Said in the third person narrative, “In a Pursuit of Platinum” revolves around three characters: Ben Peters, Alena and Ludwig Weber. Whether this adventure is true or not, the quest to extricate from the grips of the German Alena and her son and drive them in a Bentley loaded with the most precious of metal Platinum from occupied Paris through the Pyrenees, Spain and Portugal to hopefully reach the shore of England is at the most shocking, if not a nail-biting political saga that for most part kept me on the edge of my seat.

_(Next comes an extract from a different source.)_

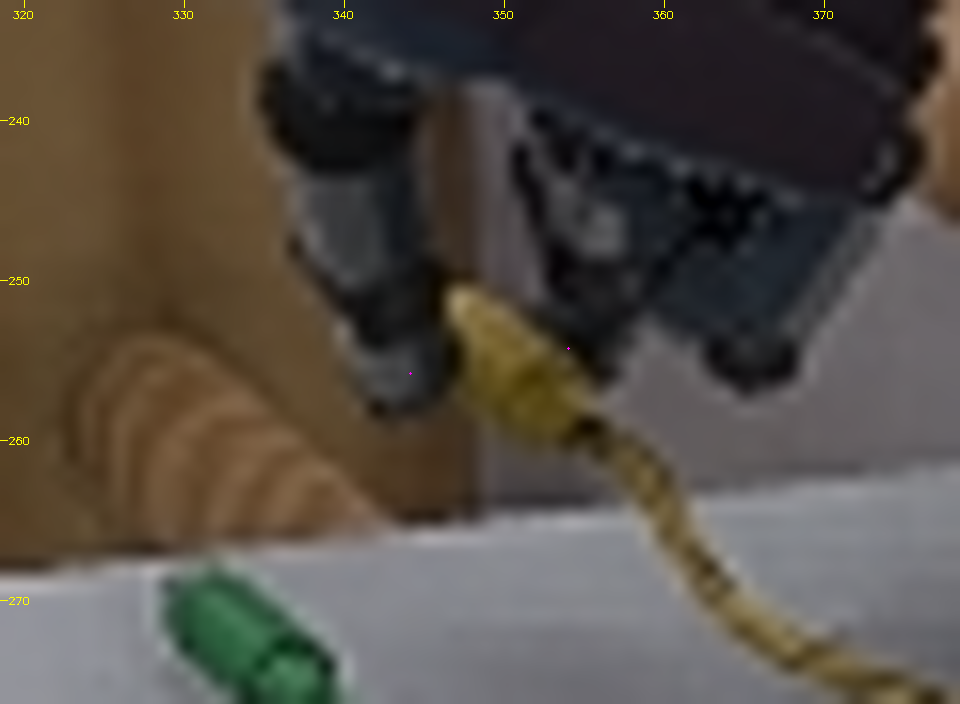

Alena and her son were more important than the platinum both for the Nazis and for England but what made her such a valuable target: thus the title of this book “shocking secret”. All through the story I was confuse enough to wonder if I was reading a non-fiction or a fiction and if that secret was real or not. Many parts of their journey didn’t seem realistic: how could a Bentley loaded down could cover the rough terrain through the mountains without losing some of the platinum or falling in hidden crevices. How did the group managed to escape the hands a War Lord, crossing police blockades and a multitude of traps to only come out with some dents on the Bentley and some scratches on their bodies. Parts were so unrealistic that I questioned if this really could have happened. I deducted parts could have been product of the author imagination in order to enhance his narrative and make his book entertaining and others could have been the real facts….which is which I could not detect, the author never mentioned a word. A fact: “The Freedom Trail (Chemin de la Liberté) did exist and was a WW11 escape route to Spain.

Having said this, the story is nevertheless quite a page-turner I enjoyed reading from start to finish. The style is colourful and it moves at a fast-paced. The writing and evocation of the time in Paris is quite convincing. The characterization is good and is expertly played out, first class act by all of them. Good overall even with its abrupt and disappointing ending.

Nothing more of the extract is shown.